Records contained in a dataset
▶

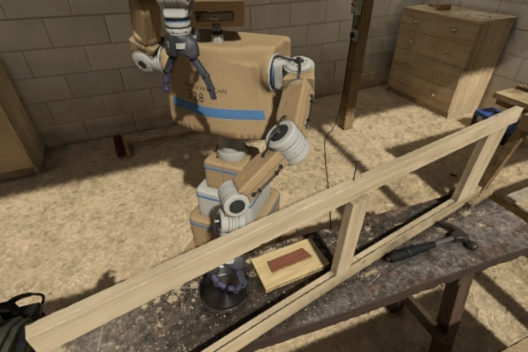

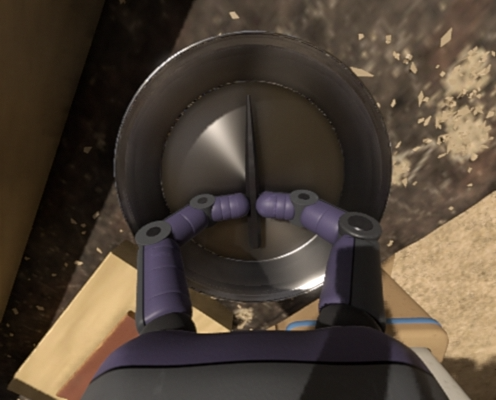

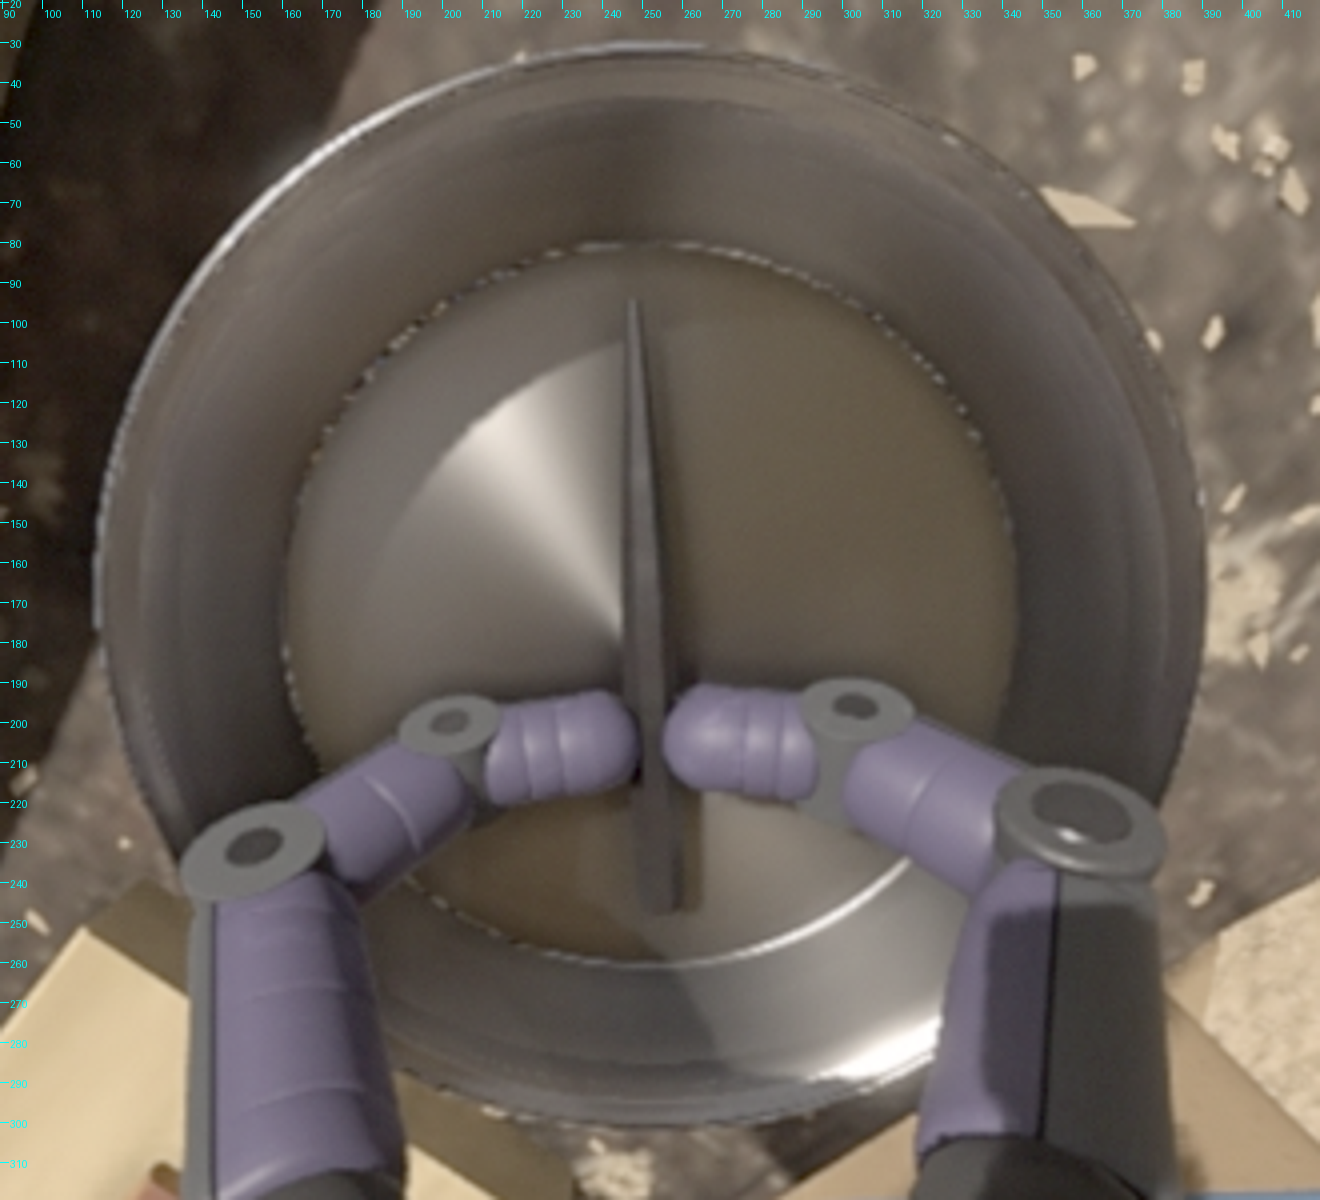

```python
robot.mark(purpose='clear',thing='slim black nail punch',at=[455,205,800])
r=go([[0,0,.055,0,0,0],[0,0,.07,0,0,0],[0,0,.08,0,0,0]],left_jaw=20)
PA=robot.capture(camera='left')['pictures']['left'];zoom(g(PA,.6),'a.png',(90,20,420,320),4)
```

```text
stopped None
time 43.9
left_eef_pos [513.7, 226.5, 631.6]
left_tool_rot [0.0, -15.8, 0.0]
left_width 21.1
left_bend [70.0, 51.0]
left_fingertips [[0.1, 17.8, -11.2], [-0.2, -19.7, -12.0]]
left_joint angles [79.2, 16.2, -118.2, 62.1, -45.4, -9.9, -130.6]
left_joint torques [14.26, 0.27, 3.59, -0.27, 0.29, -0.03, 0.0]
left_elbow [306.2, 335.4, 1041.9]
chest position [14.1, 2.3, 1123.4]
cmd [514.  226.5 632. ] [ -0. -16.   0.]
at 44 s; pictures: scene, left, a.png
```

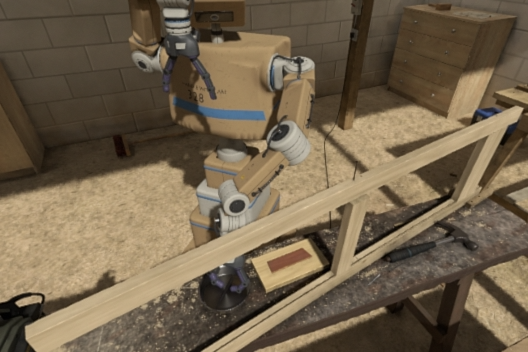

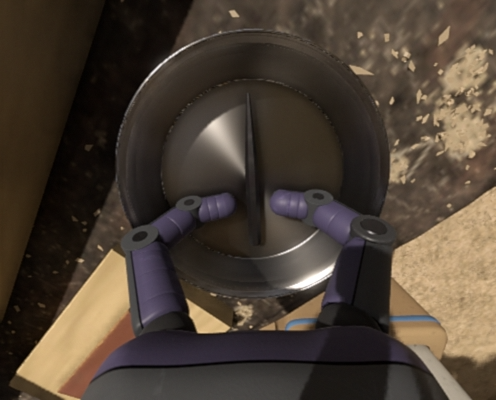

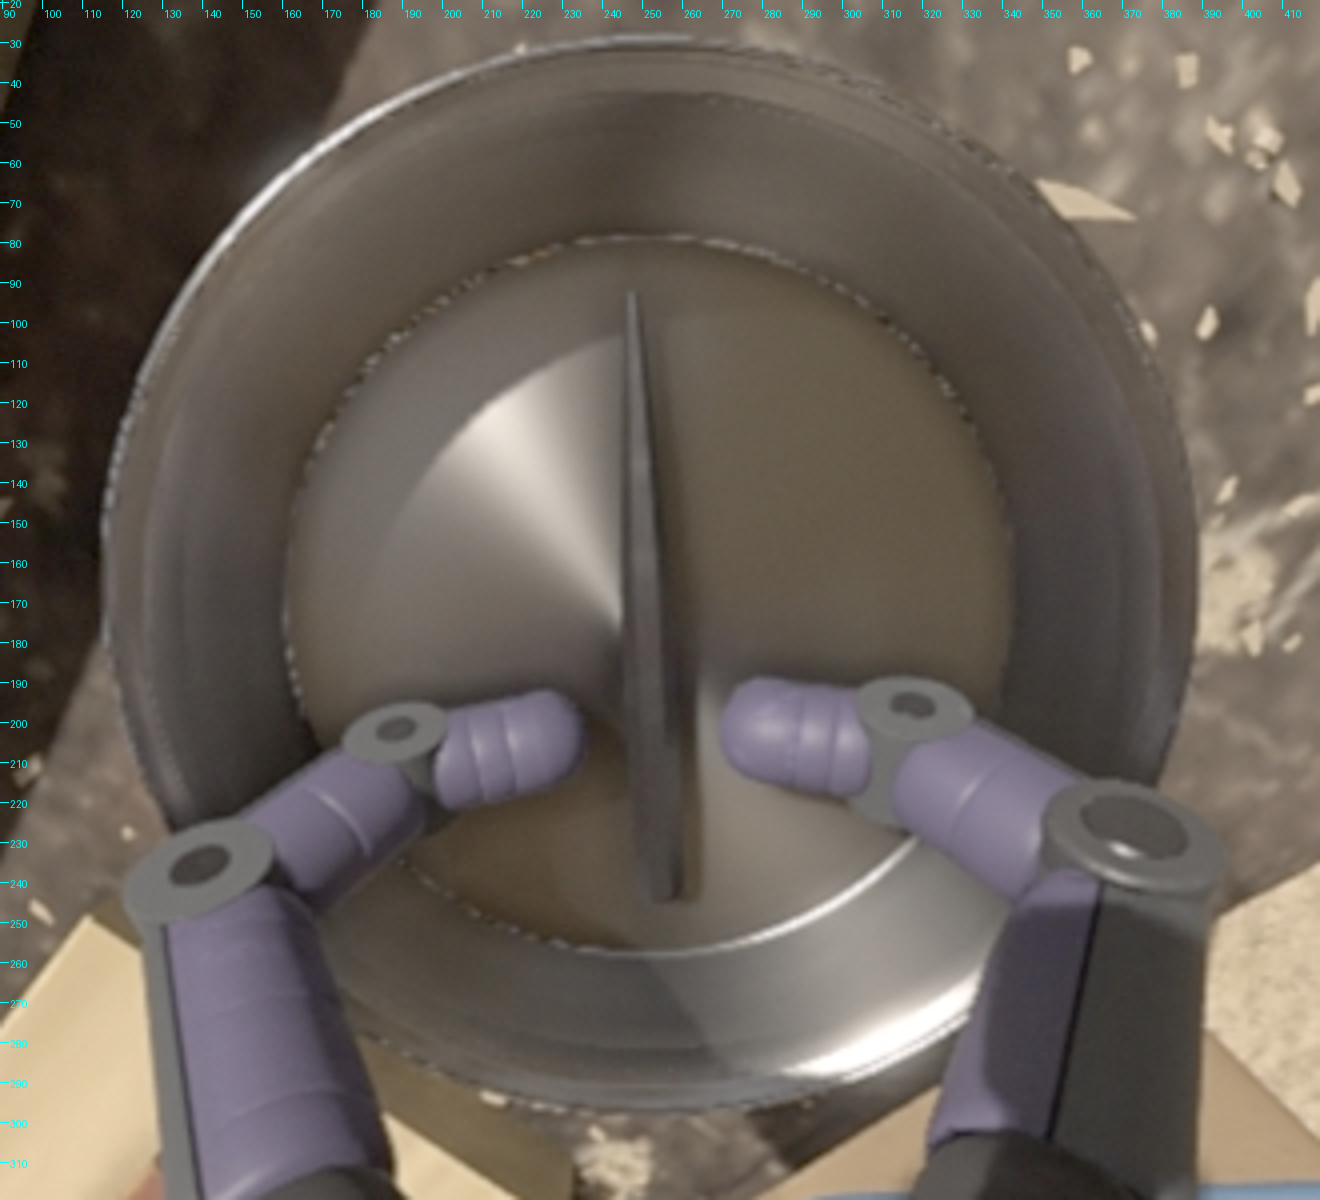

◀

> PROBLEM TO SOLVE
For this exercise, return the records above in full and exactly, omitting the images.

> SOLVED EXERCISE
```python
robot.mark(purpose='clear',thing='slim black nail punch',at=[455,205,800])
r=go([[0,0,.055,0,0,0],[0,0,.07,0,0,0],[0,0,.08,0,0,0]],left_jaw=20)
PA=robot.capture(camera='left')['pictures']['left'];zoom(g(PA,.6),'a.png',(90,20,420,320),4)
```

```text
stopped None
time 43.9
left_eef_pos [513.7, 226.5, 631.6]
left_tool_rot [0.0, -15.8, 0.0]
left_width 21.1
left_bend [70.0, 51.0]
left_fingertips [[0.1, 17.8, -11.2], [-0.2, -19.7, -12.0]]
left_joint angles [79.2, 16.2, -118.2, 62.1, -45.4, -9.9, -130.6]
left_joint torques [14.26, 0.27, 3.59, -0.27, 0.29, -0.03, 0.0]
left_elbow [306.2, 335.4, 1041.9]
chest position [14.1, 2.3, 1123.4]
cmd [514.  226.5 632. ] [ -0. -16.   0.]
at 44 s; pictures: scene, left, a.png
```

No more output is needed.